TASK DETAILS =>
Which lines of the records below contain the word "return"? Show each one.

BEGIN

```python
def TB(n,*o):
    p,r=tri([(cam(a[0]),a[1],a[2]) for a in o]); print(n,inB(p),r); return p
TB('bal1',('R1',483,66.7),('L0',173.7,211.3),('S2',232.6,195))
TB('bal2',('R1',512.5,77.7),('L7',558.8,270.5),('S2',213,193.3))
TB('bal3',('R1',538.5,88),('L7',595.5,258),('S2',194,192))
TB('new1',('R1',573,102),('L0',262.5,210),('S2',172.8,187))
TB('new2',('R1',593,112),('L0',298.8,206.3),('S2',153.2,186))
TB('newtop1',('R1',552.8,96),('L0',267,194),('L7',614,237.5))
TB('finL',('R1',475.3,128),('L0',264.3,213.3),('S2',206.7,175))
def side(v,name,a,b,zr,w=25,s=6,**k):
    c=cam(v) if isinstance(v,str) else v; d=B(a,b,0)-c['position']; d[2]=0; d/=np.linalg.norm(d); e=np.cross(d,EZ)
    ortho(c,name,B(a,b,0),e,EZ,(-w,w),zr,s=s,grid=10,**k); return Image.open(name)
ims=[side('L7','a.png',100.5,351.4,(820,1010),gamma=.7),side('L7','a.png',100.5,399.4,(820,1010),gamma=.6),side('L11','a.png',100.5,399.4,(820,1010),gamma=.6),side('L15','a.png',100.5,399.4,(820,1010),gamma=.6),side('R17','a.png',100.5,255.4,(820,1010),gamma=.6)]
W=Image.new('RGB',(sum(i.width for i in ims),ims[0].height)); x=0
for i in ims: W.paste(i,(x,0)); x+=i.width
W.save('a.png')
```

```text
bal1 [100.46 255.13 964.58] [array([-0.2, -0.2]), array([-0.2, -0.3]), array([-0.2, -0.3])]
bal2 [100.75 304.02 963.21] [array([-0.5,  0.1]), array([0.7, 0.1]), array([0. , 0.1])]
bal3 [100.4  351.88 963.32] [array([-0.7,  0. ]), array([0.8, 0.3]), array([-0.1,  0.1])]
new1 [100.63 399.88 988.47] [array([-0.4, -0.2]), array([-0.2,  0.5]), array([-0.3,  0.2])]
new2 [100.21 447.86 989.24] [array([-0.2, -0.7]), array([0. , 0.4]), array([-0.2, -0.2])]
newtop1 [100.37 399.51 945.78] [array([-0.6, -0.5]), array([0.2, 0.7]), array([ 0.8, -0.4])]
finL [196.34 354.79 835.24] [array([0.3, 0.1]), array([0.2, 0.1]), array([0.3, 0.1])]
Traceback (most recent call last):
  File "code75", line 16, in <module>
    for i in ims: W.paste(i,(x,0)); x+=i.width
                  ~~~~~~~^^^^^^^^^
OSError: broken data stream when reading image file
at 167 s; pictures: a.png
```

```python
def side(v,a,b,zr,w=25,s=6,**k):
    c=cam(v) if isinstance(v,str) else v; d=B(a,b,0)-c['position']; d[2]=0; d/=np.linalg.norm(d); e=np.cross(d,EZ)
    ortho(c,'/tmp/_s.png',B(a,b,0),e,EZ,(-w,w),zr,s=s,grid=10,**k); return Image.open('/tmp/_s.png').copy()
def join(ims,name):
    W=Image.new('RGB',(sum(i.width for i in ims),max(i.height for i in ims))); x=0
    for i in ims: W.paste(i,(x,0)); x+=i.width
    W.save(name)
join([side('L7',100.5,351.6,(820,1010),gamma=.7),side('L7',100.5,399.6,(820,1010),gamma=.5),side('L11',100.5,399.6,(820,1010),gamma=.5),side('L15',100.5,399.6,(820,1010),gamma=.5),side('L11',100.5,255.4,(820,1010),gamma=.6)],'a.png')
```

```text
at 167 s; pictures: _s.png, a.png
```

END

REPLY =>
    p,r=tri([(cam(a[0]),a[1],a[2]) for a in o]); print(n,inB(p),r); return p
    ortho(c,name,B(a,b,0),e,EZ,(-w,w),zr,s=s,grid=10,**k); return Image.open(name)
    ortho(c,'/tmp/_s.png',B(a,b,0),e,EZ,(-w,w),zr,s=s,grid=10,**k); return Image.open('/tmp/_s.png').copy()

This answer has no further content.